In 2015, “a hoe never gets cold” was one of many memes to become famous not only because it was eccentric and hilarious, but also because it featured women expressing self-love in a way that was accessible to women across the world. In the video, a pre–“Cardi B” Cardi shows off her revealing outfit despite the cold weather. Although many viral stars have trouble pivoting from Internet celebrity to something more lasting, Cardi is an exception. This might be because Cardi has a lot going for her that the others just don’t. After becoming famous for discussing her life as a stripper on social media, Cardi became a regular on the VH1 show, Love & Hip Hop: New York, in which her unabashed, unfiltered persona gained a platform. Now, a year since she signed with Atlantic Records and her single “Bodak Yellow” blew up, her highly anticipated first album under the label has finally dropped. Invasion of Privacy is a fitting title for an album that proceeds such a rapid rise to fame.
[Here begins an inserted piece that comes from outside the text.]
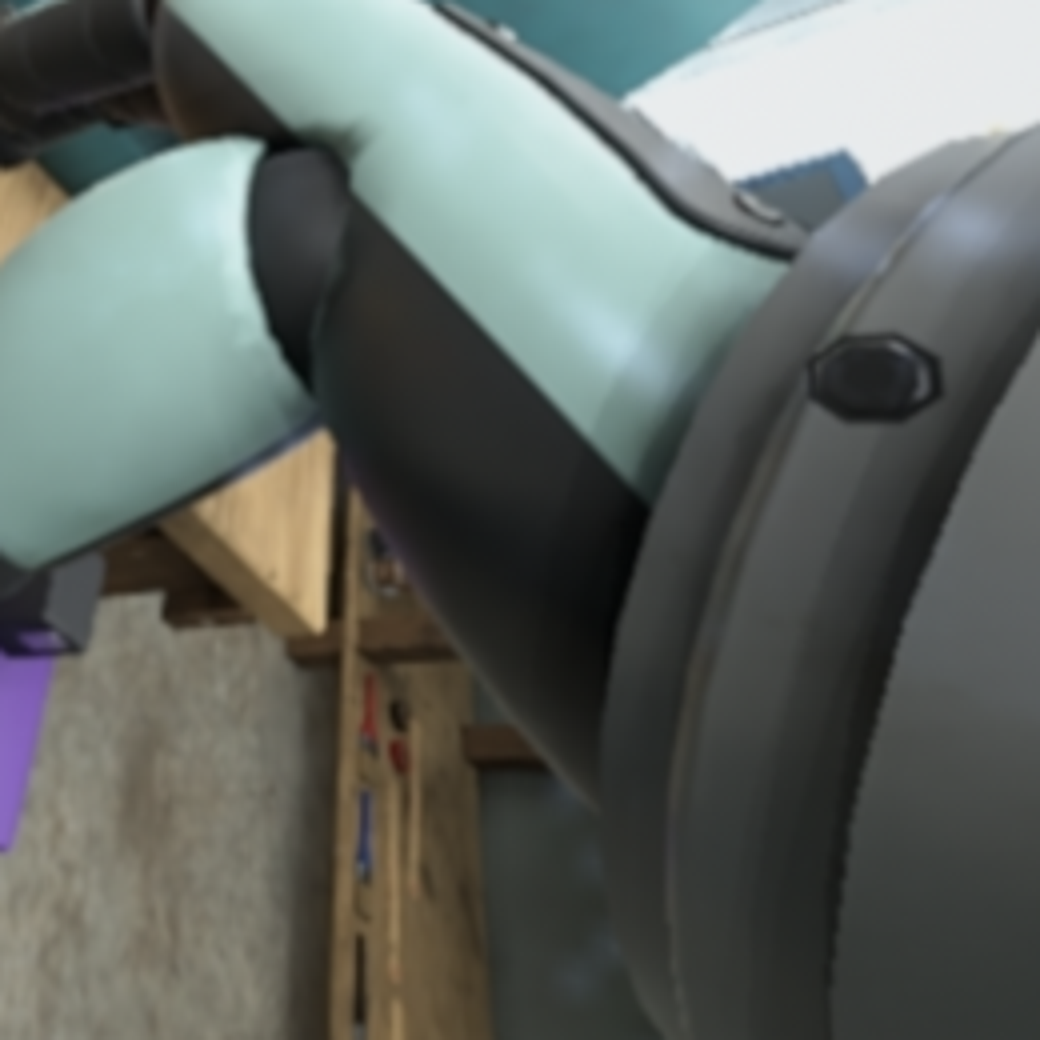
Invasion of Privacy had an overwhelmingly positive reception—Chance the Rapper was one of dozens of celebs who took to Instagram to sing its praise, congratulating Cardi on “releasing a classic album as her debut.” Ask friends what they think of the album, however, and the reviews are likely to be more varied. This is to be expected. Work so blatantly feminist is often written off as “mainstream,” its substance ignored.
The album is a mixed bag, stylistically. There are the classic Cardi songs such as “Get Up 10” and “Bickenhead,” but then there are ones that show her softer side like “Be Careful,” “Thru Your Phone,” and the final track, “I Do” (feat. SZA). The latter, though less aggressive, are still peppered with typical hints at her contagious confidence.
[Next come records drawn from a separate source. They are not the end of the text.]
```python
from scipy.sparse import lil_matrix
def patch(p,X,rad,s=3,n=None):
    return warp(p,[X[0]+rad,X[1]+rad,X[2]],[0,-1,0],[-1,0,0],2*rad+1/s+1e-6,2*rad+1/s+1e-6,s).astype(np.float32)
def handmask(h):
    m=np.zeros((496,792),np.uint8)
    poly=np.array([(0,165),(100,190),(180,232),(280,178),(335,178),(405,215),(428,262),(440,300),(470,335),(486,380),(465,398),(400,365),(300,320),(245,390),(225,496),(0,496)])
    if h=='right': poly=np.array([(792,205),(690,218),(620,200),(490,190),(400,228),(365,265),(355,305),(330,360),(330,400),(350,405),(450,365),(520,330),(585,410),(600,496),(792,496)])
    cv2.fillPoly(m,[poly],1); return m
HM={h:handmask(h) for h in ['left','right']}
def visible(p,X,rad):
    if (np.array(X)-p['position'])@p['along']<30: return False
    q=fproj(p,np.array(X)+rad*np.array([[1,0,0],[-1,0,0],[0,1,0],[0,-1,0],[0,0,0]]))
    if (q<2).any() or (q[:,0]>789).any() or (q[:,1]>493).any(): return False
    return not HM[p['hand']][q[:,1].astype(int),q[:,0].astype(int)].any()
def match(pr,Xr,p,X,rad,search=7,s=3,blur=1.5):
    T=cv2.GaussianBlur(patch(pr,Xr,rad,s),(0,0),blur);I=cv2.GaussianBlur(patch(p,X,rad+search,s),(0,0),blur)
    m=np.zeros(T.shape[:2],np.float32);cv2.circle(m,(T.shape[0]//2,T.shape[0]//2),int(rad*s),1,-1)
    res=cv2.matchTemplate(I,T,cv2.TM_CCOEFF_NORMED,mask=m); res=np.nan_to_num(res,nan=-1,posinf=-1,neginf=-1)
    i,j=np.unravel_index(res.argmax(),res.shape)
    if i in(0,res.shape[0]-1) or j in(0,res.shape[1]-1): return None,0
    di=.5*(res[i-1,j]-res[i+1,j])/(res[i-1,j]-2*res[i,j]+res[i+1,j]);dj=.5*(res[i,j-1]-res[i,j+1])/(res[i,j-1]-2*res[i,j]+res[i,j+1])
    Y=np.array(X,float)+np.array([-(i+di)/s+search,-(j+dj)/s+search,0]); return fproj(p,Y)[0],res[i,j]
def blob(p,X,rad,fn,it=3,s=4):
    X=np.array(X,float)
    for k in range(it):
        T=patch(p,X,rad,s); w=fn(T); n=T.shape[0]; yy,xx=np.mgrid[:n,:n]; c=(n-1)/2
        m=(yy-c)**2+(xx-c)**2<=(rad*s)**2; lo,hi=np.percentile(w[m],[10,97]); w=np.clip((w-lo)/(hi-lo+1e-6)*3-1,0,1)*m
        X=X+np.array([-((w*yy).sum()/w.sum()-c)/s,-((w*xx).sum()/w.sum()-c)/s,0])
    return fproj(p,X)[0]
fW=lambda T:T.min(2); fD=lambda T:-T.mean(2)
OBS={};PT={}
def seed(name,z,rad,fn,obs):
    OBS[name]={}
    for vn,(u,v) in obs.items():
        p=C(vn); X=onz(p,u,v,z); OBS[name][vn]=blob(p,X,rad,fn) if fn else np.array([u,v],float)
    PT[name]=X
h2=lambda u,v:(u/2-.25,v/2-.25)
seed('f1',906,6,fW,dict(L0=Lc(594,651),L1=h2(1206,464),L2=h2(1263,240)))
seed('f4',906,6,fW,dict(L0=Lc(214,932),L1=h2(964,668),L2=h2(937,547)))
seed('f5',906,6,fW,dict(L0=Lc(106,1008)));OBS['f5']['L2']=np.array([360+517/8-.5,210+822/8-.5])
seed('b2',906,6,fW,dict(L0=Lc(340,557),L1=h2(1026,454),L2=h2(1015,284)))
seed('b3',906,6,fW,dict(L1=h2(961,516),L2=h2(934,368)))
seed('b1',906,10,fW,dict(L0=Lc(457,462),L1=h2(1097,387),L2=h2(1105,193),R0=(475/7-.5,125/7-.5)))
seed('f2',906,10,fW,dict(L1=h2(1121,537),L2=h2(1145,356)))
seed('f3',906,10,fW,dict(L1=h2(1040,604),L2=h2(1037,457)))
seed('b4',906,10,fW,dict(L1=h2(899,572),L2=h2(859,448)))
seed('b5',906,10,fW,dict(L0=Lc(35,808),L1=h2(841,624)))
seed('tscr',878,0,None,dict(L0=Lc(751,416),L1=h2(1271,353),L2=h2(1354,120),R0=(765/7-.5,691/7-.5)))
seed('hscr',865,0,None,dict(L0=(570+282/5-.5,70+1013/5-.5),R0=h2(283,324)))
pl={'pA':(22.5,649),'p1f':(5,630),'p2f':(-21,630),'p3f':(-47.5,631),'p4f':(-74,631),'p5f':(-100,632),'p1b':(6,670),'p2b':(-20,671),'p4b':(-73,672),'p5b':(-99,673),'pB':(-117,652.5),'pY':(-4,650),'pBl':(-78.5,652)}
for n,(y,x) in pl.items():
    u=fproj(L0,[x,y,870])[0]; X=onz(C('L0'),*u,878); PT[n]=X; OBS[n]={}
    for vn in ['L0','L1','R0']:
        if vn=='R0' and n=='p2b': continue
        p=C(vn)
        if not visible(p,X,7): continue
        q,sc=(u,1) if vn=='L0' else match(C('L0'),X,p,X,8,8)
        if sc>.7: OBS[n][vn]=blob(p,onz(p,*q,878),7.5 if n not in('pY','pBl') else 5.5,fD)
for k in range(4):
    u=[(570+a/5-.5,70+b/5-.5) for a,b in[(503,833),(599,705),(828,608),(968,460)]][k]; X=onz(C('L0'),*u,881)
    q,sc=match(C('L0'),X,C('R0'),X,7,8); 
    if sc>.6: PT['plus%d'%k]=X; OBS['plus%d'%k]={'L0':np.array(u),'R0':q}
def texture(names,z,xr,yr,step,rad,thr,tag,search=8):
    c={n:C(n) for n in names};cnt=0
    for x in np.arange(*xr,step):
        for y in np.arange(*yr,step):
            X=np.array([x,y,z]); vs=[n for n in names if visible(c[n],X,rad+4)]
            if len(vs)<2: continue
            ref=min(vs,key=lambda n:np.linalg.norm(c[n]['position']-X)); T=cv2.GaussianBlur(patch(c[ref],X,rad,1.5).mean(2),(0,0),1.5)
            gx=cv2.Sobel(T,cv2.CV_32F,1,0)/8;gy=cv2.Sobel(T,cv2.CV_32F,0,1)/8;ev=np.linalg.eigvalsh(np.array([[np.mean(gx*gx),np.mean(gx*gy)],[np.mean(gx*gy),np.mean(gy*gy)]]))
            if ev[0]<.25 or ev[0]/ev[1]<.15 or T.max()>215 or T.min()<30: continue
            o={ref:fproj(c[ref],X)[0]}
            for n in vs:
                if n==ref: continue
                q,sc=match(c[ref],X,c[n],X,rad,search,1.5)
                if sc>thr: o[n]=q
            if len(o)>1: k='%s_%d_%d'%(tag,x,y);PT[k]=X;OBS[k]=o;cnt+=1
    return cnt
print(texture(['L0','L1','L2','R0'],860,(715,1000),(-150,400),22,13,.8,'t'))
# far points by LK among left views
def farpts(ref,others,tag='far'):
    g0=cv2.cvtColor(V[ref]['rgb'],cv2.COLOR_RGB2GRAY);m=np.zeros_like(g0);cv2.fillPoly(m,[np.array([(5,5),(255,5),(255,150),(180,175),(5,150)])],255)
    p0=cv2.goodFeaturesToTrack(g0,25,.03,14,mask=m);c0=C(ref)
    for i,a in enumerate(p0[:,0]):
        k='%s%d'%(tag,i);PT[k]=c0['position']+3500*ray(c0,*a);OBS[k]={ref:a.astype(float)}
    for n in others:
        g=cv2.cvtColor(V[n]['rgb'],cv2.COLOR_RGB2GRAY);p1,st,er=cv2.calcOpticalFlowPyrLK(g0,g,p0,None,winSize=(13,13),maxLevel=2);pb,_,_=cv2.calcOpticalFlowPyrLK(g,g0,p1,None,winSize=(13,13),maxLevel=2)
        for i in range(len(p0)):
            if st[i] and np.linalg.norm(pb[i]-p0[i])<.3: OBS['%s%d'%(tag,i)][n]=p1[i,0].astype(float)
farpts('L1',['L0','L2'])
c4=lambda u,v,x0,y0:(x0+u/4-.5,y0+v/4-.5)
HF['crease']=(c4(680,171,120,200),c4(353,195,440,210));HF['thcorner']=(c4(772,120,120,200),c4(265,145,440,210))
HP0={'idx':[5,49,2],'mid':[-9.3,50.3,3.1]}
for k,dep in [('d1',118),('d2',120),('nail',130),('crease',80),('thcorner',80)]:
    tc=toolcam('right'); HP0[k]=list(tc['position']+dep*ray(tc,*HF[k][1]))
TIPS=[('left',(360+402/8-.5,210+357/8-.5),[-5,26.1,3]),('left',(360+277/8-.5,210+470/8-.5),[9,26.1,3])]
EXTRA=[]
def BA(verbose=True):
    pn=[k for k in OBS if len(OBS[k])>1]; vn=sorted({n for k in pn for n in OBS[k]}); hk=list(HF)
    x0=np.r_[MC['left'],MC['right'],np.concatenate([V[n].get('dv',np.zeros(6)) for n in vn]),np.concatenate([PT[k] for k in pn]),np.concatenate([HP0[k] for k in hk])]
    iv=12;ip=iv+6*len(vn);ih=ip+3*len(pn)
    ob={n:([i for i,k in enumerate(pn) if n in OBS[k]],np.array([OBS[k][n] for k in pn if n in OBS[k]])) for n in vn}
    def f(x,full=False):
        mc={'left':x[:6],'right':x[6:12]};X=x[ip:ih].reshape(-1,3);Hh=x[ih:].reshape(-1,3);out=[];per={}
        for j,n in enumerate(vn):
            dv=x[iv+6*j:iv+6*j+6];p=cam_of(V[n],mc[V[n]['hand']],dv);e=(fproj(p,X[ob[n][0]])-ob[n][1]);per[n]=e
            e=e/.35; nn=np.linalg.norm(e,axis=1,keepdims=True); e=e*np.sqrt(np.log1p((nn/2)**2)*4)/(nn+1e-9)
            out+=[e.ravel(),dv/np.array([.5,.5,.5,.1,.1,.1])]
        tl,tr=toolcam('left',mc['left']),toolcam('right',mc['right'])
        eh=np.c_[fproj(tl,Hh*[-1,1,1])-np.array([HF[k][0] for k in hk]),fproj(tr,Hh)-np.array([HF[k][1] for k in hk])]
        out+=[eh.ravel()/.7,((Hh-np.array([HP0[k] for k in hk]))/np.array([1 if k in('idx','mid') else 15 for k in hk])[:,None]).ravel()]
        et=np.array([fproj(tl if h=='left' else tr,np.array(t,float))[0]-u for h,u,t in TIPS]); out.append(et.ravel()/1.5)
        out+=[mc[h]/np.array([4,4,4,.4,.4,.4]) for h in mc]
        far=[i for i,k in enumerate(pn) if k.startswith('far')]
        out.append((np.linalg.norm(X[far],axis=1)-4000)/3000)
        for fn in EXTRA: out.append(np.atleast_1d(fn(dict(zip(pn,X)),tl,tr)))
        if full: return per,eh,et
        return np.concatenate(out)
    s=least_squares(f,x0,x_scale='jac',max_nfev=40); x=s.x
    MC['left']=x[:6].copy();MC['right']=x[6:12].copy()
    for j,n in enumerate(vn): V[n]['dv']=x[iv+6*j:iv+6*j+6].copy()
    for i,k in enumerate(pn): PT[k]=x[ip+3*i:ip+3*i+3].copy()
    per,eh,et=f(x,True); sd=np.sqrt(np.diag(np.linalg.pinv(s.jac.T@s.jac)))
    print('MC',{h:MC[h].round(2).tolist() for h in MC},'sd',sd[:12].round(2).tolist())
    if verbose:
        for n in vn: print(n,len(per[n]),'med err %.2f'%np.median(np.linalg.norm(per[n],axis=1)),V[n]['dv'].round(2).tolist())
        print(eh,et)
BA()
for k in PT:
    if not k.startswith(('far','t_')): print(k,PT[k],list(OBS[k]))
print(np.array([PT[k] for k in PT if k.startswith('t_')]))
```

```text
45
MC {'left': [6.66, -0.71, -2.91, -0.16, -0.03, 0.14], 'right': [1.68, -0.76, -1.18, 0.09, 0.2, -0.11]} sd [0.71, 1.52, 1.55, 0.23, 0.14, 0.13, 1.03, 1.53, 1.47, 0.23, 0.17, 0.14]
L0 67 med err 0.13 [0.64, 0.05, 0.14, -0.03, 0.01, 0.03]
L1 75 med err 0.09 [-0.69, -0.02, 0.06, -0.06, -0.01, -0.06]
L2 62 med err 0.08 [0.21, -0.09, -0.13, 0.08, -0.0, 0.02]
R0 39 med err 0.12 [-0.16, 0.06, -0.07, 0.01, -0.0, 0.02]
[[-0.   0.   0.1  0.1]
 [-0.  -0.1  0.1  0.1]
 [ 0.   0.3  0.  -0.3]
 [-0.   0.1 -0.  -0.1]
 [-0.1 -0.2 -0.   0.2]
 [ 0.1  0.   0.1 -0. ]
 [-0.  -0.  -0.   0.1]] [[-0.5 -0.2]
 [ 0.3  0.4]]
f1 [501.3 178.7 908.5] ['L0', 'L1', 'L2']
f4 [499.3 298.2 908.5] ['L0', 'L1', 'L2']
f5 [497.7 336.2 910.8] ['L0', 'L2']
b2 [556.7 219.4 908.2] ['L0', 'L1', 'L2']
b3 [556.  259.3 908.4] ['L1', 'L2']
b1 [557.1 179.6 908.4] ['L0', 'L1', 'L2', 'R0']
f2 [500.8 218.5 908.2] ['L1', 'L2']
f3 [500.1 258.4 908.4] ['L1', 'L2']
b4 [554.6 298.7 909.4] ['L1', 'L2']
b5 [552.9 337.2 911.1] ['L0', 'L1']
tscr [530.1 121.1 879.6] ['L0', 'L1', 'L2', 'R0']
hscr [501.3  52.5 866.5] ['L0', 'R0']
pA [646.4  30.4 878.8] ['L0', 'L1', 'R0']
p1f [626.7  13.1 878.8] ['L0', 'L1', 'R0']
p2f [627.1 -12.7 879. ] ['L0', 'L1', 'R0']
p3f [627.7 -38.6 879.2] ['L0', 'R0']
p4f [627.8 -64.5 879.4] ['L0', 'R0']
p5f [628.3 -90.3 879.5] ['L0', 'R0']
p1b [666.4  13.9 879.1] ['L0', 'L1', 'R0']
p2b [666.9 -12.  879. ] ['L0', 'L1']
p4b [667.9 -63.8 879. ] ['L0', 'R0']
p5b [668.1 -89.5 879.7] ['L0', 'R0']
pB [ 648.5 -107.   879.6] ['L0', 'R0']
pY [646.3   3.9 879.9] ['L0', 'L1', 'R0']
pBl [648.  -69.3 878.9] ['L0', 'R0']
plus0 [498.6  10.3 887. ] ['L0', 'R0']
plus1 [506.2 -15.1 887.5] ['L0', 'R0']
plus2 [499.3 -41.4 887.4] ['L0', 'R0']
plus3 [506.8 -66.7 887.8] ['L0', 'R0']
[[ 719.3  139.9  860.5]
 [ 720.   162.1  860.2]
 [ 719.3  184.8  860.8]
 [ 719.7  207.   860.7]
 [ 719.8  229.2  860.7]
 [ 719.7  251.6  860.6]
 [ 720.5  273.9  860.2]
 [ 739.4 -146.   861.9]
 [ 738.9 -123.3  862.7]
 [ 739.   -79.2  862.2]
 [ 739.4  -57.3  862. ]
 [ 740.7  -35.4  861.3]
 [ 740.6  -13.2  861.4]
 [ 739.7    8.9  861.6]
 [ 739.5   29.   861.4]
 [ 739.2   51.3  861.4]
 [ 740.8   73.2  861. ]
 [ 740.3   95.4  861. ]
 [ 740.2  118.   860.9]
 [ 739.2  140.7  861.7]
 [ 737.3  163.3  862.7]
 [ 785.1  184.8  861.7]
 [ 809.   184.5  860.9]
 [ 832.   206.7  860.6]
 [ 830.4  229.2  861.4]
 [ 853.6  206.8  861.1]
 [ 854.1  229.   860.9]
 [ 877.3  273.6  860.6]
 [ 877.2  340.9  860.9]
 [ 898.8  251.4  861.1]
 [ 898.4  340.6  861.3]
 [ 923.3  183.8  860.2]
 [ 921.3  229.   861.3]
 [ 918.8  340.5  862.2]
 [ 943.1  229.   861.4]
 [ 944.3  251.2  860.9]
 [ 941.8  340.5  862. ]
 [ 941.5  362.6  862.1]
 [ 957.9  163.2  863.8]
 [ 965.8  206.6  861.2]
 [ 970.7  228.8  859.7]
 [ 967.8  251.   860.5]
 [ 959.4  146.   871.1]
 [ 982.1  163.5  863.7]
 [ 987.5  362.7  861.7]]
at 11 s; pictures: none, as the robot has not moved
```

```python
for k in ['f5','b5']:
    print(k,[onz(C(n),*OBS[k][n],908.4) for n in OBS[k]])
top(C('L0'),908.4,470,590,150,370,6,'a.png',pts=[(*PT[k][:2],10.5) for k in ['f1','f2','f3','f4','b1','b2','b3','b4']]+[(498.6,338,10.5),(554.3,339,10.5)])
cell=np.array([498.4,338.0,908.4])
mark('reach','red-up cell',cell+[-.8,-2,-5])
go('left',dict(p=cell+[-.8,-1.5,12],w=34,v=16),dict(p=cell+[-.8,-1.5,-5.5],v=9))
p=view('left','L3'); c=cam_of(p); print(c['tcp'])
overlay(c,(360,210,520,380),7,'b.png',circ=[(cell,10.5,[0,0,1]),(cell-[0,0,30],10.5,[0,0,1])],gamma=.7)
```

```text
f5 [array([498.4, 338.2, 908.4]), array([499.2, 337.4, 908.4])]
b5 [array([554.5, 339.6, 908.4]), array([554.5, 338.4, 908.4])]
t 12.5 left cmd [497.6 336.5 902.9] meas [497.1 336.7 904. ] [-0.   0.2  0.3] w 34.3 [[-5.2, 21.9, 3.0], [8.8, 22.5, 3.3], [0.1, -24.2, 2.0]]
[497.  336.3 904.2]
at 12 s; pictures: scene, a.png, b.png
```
Although songs like “I Like It” and “Drip” stand out upon a cursory listen, it’s Cardi’s ability to serve us more of whatever made “Bodak Yellow” so delicious that really secures the album’s likeability. In “Money Bag,” for example, she displays typical bravado with lines like “I do the Maybach on Monday, Ferrari Friday,” and “Wig be laid, waist snatched.” A lot of what’s appealing about Cardi is the confidence she inspires, much like female rap artists Lil’ Kim, Missy Elliott, and Nicki Minaj. While switching between a Maybach and a Ferrari is not exactly relatable for the average listener, lyrics like “and my bitches with me pretty too, they look like bridesmaids” still make you want to be her.
Cardi’s clout has risen significantly in this past year, if the star power of her collaborations is any indicator. Among the features are “Drip” (feat. Migos), “I Like It” (feat. Bad Bunny and J Balvin), and “Ring” (feat. Kehlani).
While Invasion of Privacy features enough typical Cardi songs to establish her style, some of her collaborations explore some variations from the norm. “Best Life” (feat. Chance the Rapper) is interesting because Chance’s style doesn’t seem like it would mesh with Cardi’s, and yet the song works. The two find common ground talking about their recent success. Cardi’s line “I’m gigglin’, can’t let the devil have the last laugh” pulls in some of Chance’s religious imagery, while Chance defends Cardi—“Don’t be mad because she havin’ shit, you had it your whole life.” Other songs, like “Ring” (feat. Kehlani) touch on relationship issues, presenting a gentler Cardi. “Should I call first? I can’t decide / I want to, but a bitch got pride” is an uncharacteristically indecisive line, but its relatability is refreshing, and Kehlani’s voice on the chorus is as angelic as always.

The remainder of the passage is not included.